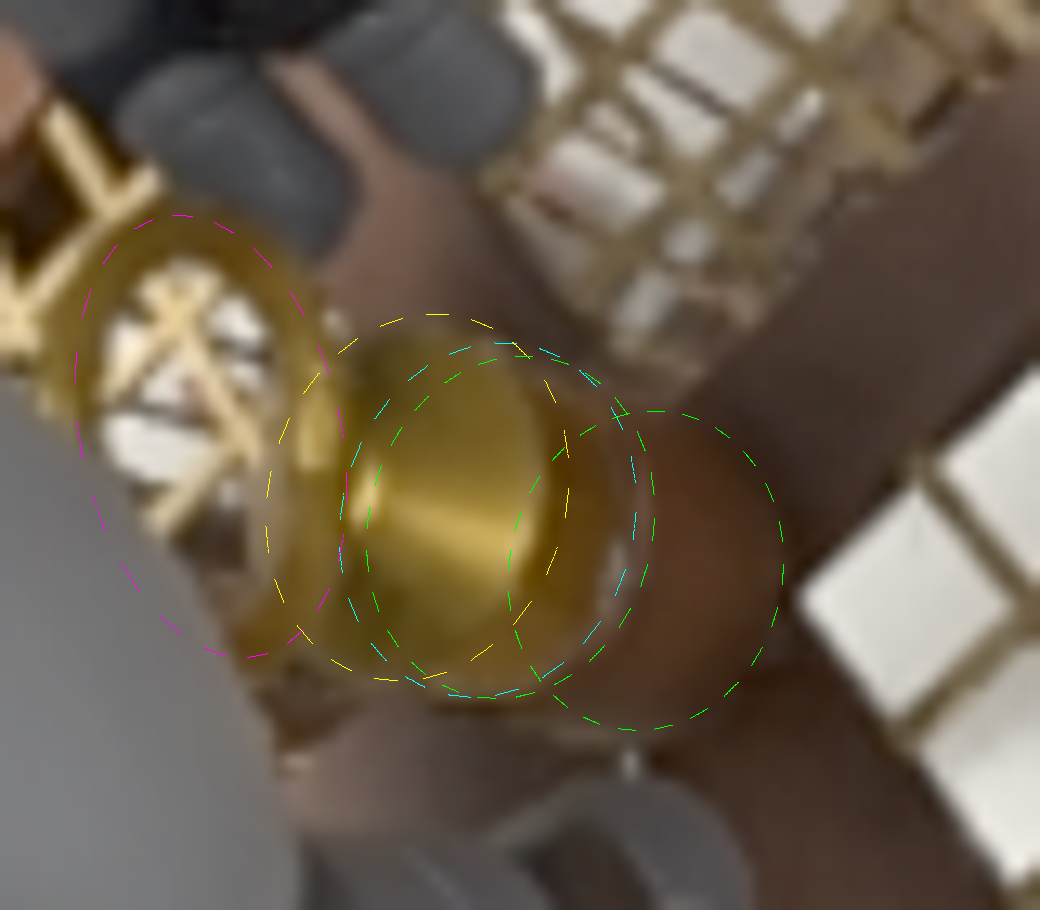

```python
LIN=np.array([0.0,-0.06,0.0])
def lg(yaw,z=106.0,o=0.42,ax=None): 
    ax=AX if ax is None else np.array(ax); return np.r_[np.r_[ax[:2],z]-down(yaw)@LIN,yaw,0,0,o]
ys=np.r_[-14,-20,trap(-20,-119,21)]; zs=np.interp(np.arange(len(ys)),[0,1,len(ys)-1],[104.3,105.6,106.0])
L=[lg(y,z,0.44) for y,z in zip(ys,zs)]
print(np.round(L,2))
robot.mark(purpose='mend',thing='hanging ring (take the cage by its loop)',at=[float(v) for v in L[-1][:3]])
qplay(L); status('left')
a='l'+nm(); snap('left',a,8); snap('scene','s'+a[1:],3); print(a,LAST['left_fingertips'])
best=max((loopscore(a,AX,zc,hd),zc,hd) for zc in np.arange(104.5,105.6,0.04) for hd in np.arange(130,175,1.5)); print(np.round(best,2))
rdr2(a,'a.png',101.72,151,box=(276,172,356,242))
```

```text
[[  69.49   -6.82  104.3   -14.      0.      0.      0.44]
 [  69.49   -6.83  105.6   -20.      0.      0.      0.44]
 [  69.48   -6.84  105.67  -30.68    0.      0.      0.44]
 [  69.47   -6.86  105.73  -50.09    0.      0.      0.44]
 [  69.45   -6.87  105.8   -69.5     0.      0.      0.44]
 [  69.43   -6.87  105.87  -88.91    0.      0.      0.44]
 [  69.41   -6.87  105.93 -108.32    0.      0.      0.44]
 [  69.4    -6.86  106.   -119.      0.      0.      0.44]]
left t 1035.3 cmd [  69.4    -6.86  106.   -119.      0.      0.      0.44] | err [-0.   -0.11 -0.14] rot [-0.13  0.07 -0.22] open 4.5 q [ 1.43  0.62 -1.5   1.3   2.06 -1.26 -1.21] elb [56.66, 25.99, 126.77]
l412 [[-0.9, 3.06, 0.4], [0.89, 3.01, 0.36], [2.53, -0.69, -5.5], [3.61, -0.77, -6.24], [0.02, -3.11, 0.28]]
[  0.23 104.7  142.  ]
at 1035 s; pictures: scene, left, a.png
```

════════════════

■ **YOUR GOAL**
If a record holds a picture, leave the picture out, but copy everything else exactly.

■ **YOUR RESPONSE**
```python
LIN=np.array([0.0,-0.06,0.0])
def lg(yaw,z=106.0,o=0.42,ax=None): 
    ax=AX if ax is None else np.array(ax); return np.r_[np.r_[ax[:2],z]-down(yaw)@LIN,yaw,0,0,o]
ys=np.r_[-14,-20,trap(-20,-119,21)]; zs=np.interp(np.arange(len(ys)),[0,1,len(ys)-1],[104.3,105.6,106.0])
L=[lg(y,z,0.44) for y,z in zip(ys,zs)]
print(np.round(L,2))
robot.mark(purpose='mend',thing='hanging ring (take the cage by its loop)',at=[float(v) for v in L[-1][:3]])
qplay(L); status('left')
a='l'+nm(); snap('left',a,8); snap('scene','s'+a[1:],3); print(a,LAST['left_fingertips'])
best=max((loopscore(a,AX,zc,hd),zc,hd) for zc in np.arange(104.5,105.6,0.04) for hd in np.arange(130,175,1.5)); print(np.round(best,2))
rdr2(a,'a.png',101.72,151,box=(276,172,356,242))
```

```text
[[  69.49   -6.82  104.3   -14.      0.      0.      0.44]
 [  69.49   -6.83  105.6   -20.      0.      0.      0.44]
 [  69.48   -6.84  105.67  -30.68    0.      0.      0.44]
 [  69.47   -6.86  105.73  -50.09    0.      0.      0.44]
 [  69.45   -6.87  105.8   -69.5     0.      0.      0.44]
 [  69.43   -6.87  105.87  -88.91    0.      0.      0.44]
 [  69.41   -6.87  105.93 -108.32    0.      0.      0.44]
 [  69.4    -6.86  106.   -119.      0.      0.      0.44]]
left t 1035.3 cmd [  69.4    -6.86  106.   -119.      0.      0.      0.44] | err [-0.   -0.11 -0.14] rot [-0.13  0.07 -0.22] open 4.5 q [ 1.43  0.62 -1.5   1.3   2.06 -1.26 -1.21] elb [56.66, 25.99, 126.77]
l412 [[-0.9, 3.06, 0.4], [0.89, 3.01, 0.36], [2.53, -0.69, -5.5], [3.61, -0.77, -6.24], [0.02, -3.11, 0.28]]
[  0.23 104.7  142.  ]
at 1035 s; pictures: scene, left, a.png
```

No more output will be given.